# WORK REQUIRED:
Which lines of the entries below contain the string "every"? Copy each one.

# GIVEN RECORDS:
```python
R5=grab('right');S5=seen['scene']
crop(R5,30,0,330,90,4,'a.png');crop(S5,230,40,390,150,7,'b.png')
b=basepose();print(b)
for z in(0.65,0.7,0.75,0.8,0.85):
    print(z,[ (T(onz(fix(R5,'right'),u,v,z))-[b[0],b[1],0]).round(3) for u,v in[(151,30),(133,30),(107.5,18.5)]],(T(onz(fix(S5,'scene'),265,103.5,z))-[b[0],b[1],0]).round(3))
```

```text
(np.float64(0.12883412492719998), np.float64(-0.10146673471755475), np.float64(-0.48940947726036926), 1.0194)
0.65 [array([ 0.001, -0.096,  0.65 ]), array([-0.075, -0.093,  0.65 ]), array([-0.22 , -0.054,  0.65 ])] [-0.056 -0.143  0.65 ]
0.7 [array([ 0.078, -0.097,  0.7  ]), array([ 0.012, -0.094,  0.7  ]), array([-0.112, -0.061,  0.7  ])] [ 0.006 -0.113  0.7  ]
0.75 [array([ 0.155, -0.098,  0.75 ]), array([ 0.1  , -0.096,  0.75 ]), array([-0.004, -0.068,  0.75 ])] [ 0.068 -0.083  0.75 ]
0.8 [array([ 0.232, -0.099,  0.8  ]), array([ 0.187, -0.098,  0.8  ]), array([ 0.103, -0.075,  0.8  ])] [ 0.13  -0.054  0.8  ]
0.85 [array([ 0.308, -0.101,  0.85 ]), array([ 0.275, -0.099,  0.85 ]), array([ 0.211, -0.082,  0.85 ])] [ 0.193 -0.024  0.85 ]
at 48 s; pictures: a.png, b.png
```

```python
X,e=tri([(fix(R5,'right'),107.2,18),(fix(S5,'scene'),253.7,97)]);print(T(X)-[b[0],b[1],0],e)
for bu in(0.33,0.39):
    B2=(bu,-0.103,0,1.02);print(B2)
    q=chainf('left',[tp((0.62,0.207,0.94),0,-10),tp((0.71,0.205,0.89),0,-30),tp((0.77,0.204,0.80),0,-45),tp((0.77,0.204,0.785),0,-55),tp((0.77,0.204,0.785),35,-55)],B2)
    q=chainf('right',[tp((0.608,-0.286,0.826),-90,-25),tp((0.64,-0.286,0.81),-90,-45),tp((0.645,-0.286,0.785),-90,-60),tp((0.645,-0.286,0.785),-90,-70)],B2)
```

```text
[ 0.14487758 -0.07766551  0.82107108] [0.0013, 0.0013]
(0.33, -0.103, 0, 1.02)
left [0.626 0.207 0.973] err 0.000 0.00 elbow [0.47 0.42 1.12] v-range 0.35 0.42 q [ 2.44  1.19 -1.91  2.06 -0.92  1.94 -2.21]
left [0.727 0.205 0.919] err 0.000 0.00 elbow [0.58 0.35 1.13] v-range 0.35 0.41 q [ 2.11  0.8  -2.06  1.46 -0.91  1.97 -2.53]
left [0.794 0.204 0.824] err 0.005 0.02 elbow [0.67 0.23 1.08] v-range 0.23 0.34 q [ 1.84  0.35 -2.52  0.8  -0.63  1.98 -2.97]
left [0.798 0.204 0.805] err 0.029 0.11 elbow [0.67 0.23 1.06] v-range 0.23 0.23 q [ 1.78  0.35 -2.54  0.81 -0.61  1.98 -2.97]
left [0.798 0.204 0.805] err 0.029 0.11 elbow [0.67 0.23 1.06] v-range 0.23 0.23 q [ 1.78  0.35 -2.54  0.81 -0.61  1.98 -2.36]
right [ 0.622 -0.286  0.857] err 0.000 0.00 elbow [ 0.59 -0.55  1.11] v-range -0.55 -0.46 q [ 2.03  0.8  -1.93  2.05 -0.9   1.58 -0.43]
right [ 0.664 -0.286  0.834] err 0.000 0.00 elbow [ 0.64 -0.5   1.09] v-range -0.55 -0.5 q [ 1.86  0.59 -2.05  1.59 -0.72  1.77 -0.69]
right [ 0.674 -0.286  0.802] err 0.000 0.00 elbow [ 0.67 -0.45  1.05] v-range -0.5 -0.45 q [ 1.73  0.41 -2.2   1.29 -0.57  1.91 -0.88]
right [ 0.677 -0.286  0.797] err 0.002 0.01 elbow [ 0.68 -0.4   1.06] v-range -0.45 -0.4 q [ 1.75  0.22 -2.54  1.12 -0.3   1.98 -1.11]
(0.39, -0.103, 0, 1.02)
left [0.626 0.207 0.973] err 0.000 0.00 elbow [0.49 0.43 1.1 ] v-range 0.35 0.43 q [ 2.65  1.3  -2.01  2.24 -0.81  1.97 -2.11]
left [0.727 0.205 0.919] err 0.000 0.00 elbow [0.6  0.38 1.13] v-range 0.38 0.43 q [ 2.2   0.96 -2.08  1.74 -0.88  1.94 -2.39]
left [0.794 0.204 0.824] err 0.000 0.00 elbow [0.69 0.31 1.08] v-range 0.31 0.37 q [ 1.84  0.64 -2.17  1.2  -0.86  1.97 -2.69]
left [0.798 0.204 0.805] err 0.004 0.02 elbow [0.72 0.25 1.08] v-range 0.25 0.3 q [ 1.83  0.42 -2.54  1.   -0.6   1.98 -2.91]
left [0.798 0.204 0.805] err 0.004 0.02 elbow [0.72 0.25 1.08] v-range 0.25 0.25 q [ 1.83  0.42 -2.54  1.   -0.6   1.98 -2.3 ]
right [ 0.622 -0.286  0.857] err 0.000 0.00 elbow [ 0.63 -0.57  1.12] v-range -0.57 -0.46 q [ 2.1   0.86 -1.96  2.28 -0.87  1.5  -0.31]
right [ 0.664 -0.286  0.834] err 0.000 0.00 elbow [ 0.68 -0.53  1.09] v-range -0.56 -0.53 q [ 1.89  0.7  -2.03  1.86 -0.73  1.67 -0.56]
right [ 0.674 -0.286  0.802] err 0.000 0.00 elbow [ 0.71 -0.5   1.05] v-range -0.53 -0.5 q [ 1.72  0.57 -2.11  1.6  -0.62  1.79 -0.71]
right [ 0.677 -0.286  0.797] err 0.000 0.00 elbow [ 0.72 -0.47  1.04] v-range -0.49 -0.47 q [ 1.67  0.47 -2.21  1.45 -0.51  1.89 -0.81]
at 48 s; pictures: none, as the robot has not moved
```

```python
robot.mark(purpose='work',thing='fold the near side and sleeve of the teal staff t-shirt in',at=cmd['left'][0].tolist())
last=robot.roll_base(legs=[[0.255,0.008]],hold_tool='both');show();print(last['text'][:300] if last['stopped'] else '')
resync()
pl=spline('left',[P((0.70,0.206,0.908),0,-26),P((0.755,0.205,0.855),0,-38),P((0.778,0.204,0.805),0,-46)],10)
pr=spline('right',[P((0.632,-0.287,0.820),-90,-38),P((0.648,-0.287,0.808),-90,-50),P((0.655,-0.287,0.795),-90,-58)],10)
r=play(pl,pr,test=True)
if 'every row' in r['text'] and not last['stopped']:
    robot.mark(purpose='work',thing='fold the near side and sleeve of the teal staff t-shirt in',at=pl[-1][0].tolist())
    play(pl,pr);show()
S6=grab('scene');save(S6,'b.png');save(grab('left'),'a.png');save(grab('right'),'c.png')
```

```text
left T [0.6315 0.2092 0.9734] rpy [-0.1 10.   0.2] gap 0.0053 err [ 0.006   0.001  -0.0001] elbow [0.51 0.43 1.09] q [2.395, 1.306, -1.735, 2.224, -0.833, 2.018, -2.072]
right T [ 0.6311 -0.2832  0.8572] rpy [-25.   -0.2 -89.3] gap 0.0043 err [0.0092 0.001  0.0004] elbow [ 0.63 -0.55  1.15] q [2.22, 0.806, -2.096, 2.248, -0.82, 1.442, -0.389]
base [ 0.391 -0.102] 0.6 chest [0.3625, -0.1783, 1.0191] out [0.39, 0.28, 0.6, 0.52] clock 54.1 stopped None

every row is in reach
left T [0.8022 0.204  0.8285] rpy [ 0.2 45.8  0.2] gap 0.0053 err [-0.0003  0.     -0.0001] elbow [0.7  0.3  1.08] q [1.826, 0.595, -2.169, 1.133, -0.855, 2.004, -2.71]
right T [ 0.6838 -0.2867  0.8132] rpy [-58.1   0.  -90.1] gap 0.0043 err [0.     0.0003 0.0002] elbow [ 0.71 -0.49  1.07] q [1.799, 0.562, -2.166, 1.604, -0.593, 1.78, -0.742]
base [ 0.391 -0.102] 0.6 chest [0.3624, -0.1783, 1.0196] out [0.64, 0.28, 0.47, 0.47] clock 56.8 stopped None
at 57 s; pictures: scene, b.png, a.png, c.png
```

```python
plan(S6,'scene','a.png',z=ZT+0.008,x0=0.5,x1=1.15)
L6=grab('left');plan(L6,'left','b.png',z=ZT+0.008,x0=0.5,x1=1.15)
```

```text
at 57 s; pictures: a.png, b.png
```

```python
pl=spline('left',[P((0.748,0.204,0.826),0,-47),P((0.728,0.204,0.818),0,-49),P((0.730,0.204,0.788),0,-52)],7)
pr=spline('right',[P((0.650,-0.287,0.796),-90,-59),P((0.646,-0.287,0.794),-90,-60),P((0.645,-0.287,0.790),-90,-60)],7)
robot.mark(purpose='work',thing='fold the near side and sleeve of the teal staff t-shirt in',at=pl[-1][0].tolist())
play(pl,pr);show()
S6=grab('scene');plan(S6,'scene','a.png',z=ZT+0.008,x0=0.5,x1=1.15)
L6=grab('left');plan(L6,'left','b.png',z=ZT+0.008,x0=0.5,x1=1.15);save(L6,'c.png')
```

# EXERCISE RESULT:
if 'every row' in r['text'] and not last['stopped']:
every row is in reach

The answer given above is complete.